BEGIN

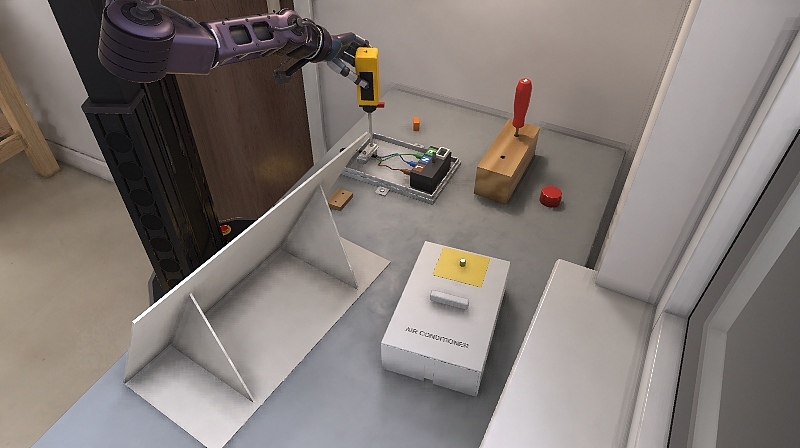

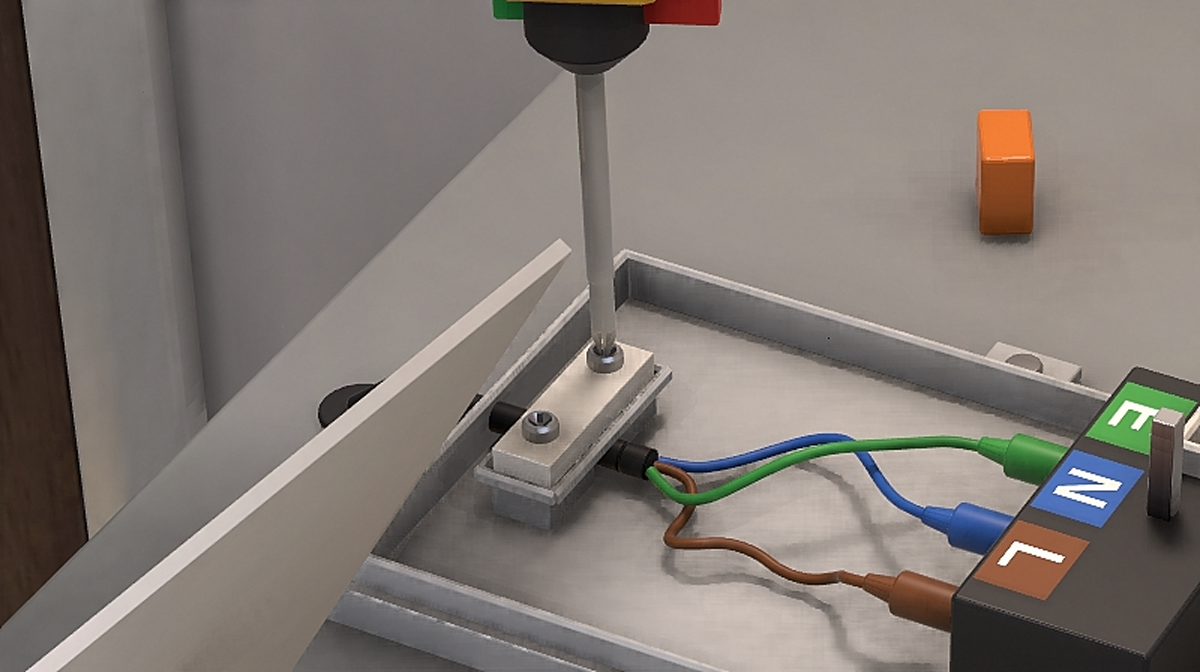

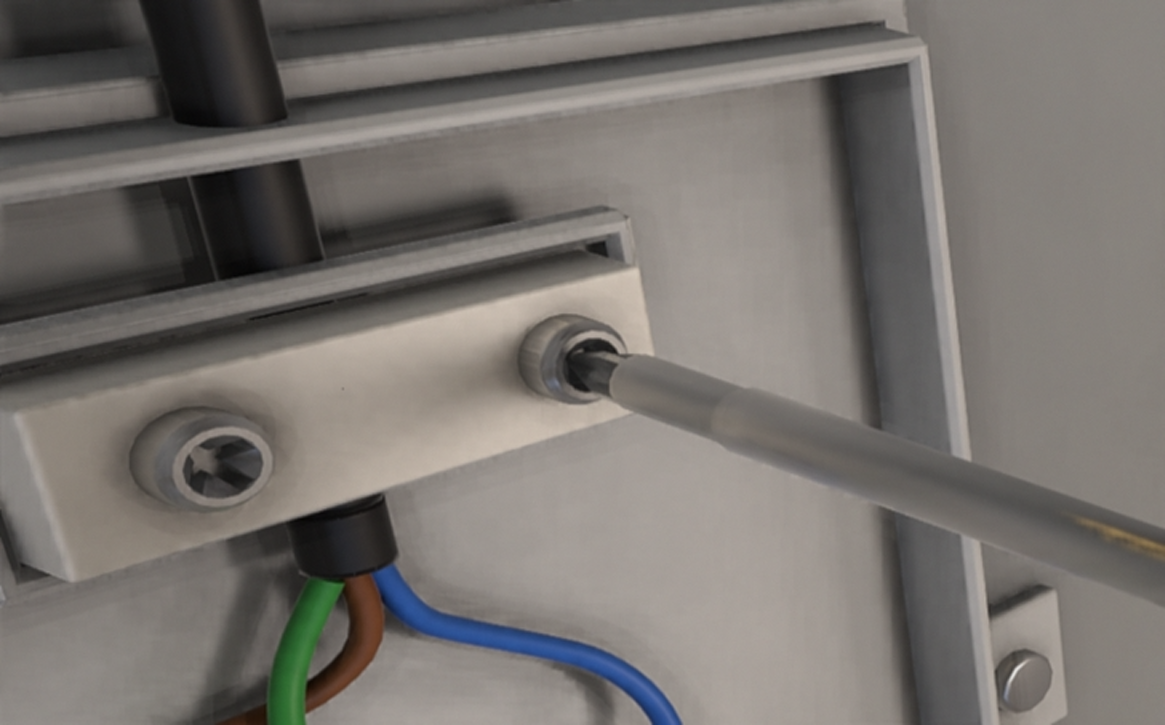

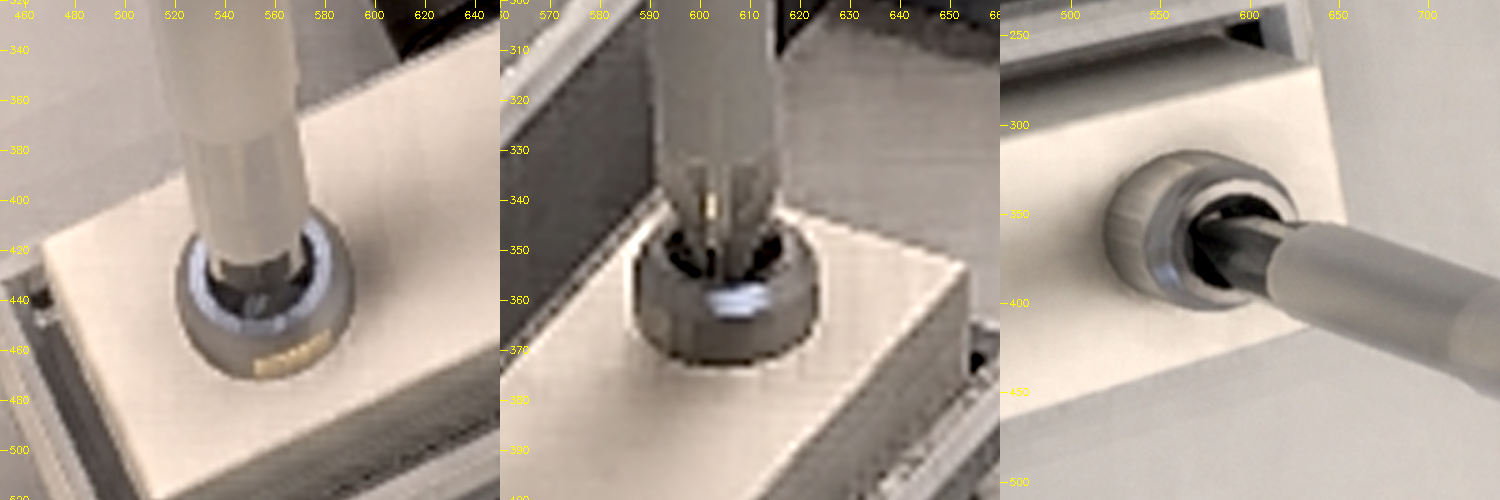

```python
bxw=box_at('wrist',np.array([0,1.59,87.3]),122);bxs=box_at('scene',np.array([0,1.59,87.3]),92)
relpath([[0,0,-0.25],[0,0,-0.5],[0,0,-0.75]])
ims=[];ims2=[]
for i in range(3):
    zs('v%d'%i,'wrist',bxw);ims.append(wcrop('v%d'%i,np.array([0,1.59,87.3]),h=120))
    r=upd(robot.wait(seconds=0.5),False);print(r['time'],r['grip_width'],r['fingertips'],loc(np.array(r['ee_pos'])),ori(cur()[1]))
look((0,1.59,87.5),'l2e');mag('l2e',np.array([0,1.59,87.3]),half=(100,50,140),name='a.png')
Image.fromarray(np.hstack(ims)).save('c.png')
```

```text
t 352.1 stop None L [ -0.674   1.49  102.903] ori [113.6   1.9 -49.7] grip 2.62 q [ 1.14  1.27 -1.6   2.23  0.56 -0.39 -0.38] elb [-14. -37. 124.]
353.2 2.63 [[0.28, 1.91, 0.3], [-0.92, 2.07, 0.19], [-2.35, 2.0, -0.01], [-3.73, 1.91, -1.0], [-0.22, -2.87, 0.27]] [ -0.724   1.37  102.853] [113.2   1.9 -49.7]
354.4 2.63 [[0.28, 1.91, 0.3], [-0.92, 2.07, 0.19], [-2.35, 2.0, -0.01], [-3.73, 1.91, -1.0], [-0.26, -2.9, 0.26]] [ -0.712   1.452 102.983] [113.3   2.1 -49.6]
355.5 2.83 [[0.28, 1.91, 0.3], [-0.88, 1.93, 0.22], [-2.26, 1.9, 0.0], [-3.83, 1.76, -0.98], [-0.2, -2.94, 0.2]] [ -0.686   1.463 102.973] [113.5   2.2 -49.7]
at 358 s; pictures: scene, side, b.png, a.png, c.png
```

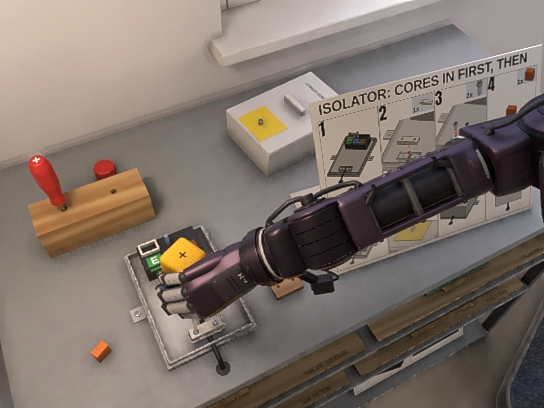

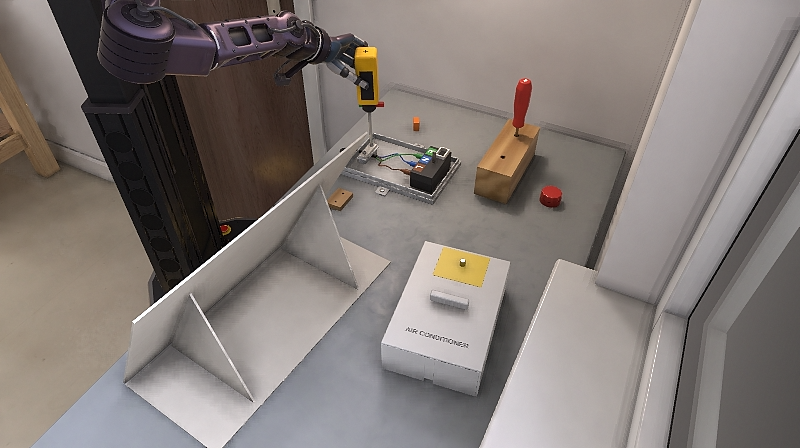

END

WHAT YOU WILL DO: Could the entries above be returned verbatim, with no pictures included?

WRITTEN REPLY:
```python
bxw=box_at('wrist',np.array([0,1.59,87.3]),122);bxs=box_at('scene',np.array([0,1.59,87.3]),92)
relpath([[0,0,-0.25],[0,0,-0.5],[0,0,-0.75]])
ims=[];ims2=[]
for i in range(3):
    zs('v%d'%i,'wrist',bxw);ims.append(wcrop('v%d'%i,np.array([0,1.59,87.3]),h=120))
    r=upd(robot.wait(seconds=0.5),False);print(r['time'],r['grip_width'],r['fingertips'],loc(np.array(r['ee_pos'])),ori(cur()[1]))
look((0,1.59,87.5),'l2e');mag('l2e',np.array([0,1.59,87.3]),half=(100,50,140),name='a.png')
Image.fromarray(np.hstack(ims)).save('c.png')
```

```text
t 352.1 stop None L [ -0.674   1.49  102.903] ori [113.6   1.9 -49.7] grip 2.62 q [ 1.14  1.27 -1.6   2.23  0.56 -0.39 -0.38] elb [-14. -37. 124.]
353.2 2.63 [[0.28, 1.91, 0.3], [-0.92, 2.07, 0.19], [-2.35, 2.0, -0.01], [-3.73, 1.91, -1.0], [-0.22, -2.87, 0.27]] [ -0.724   1.37  102.853] [113.2   1.9 -49.7]
354.4 2.63 [[0.28, 1.91, 0.3], [-0.92, 2.07, 0.19], [-2.35, 2.0, -0.01], [-3.73, 1.91, -1.0], [-0.26, -2.9, 0.26]] [ -0.712   1.452 102.983] [113.3   2.1 -49.6]
355.5 2.83 [[0.28, 1.91, 0.3], [-0.88, 1.93, 0.22], [-2.26, 1.9, 0.0], [-3.83, 1.76, -0.98], [-0.2, -2.94, 0.2]] [ -0.686   1.463 102.973] [113.5   2.2 -49.7]
at 358 s; pictures: scene, side, b.png, a.png, c.png
```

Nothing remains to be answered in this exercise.